An analysis of more than $1 billion dollars in spending by the Department of Veterans Affairs on “professional services” finds several instances of questionable spending, including millions for a national ad campaign and energy programs to make VA facilities more sustainable.
The spending comes in light of the ongoing allegations of misconduct and an audit that revealed potentially fraudulent practices at 90 VA centers.
An analysis of records on the government’s official spending website shows the VA spent $1.3 billion in the past five years for “support” and “professional services.” These contracts included millions of dollars for a campaign to put the VA in a positive light, lodging and training of employees, and energy programs to make VA facilities more sustainable.

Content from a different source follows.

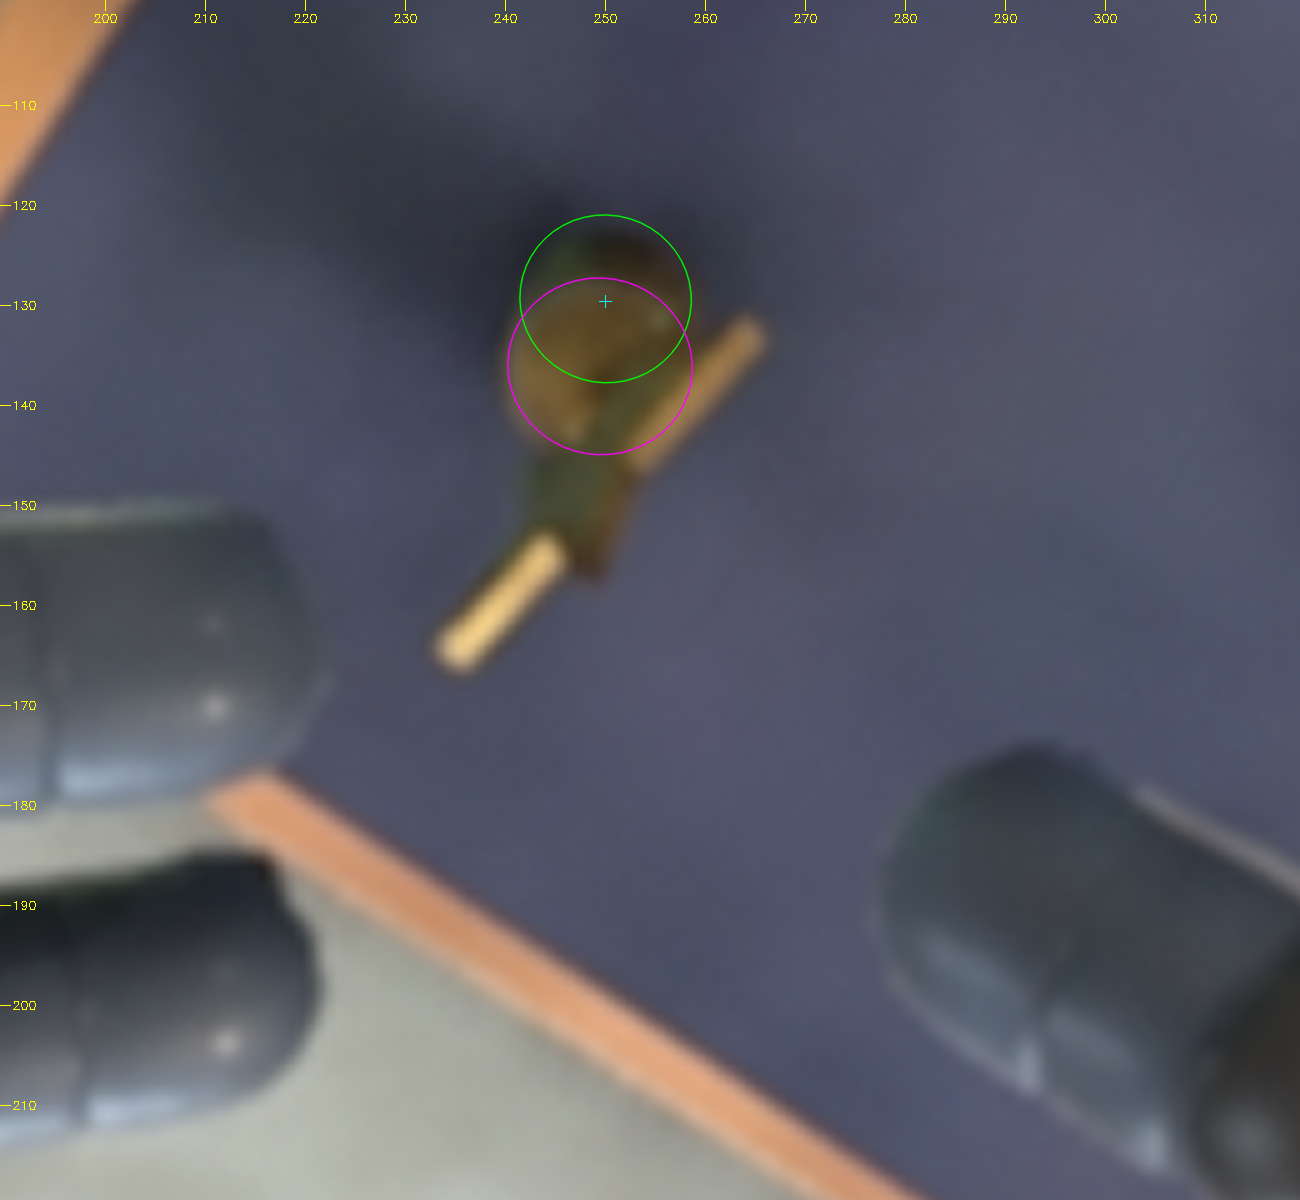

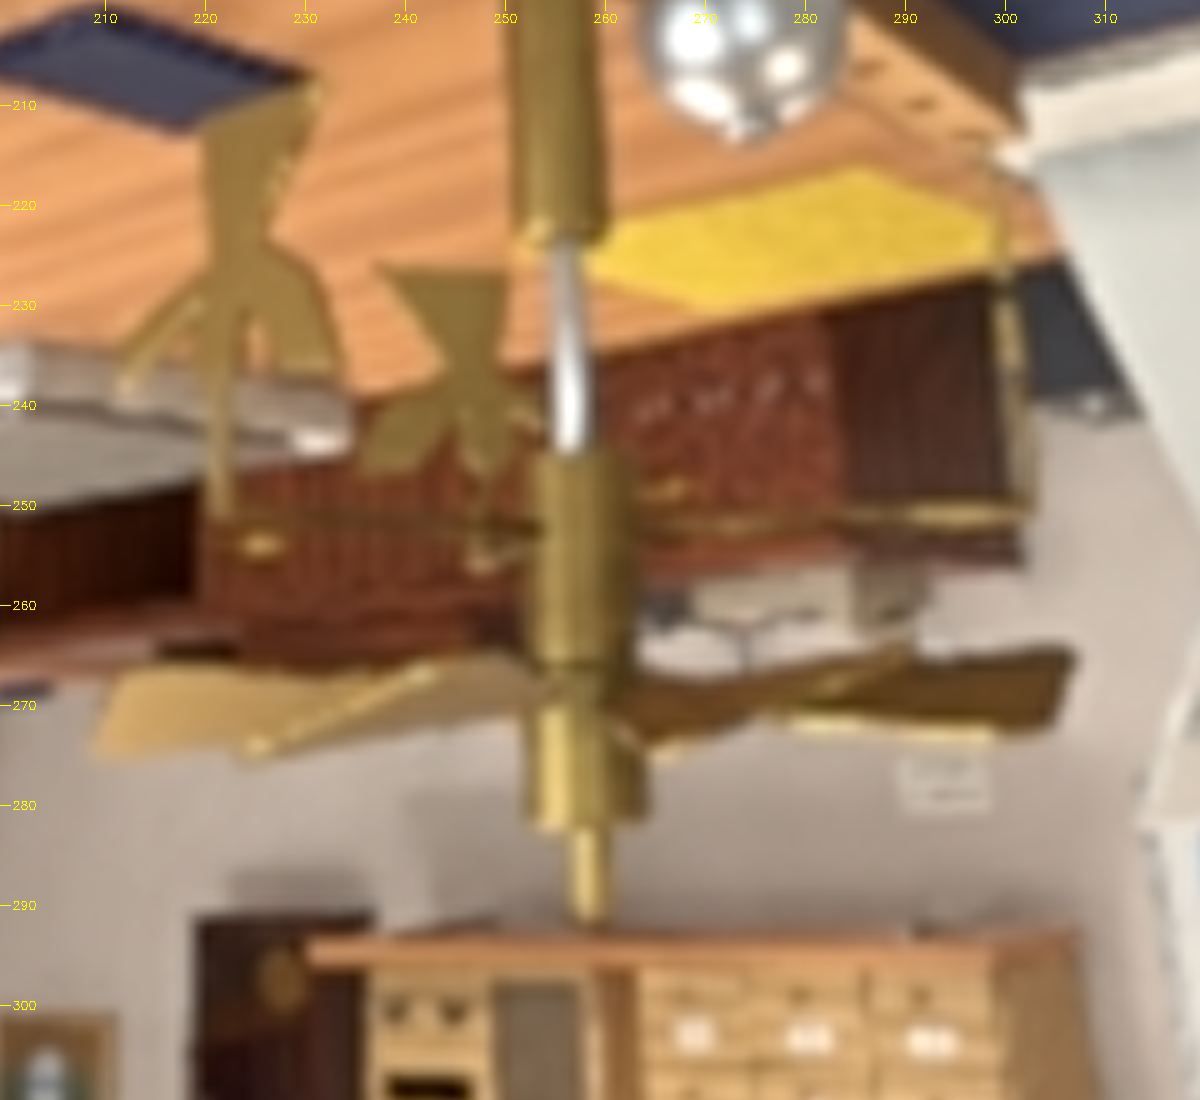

A total of 10,171 contracts were awarded under the “professional service” code as the number of VA Medical Centers under investigation for unprofessional services and misconduct has continued to rise in recent weeks.
Records show several contracts awarded for two commercials that were part of the VA’s “National Messaging Campaign.” In a series of 10 transactions, the VA awarded Woodpile Studios $5 million on 9/29/10, $1.7 million on 7/15/10, $1.7 million on 7/14/11 and another $1.8 million on 6/27/12 for the message campaign.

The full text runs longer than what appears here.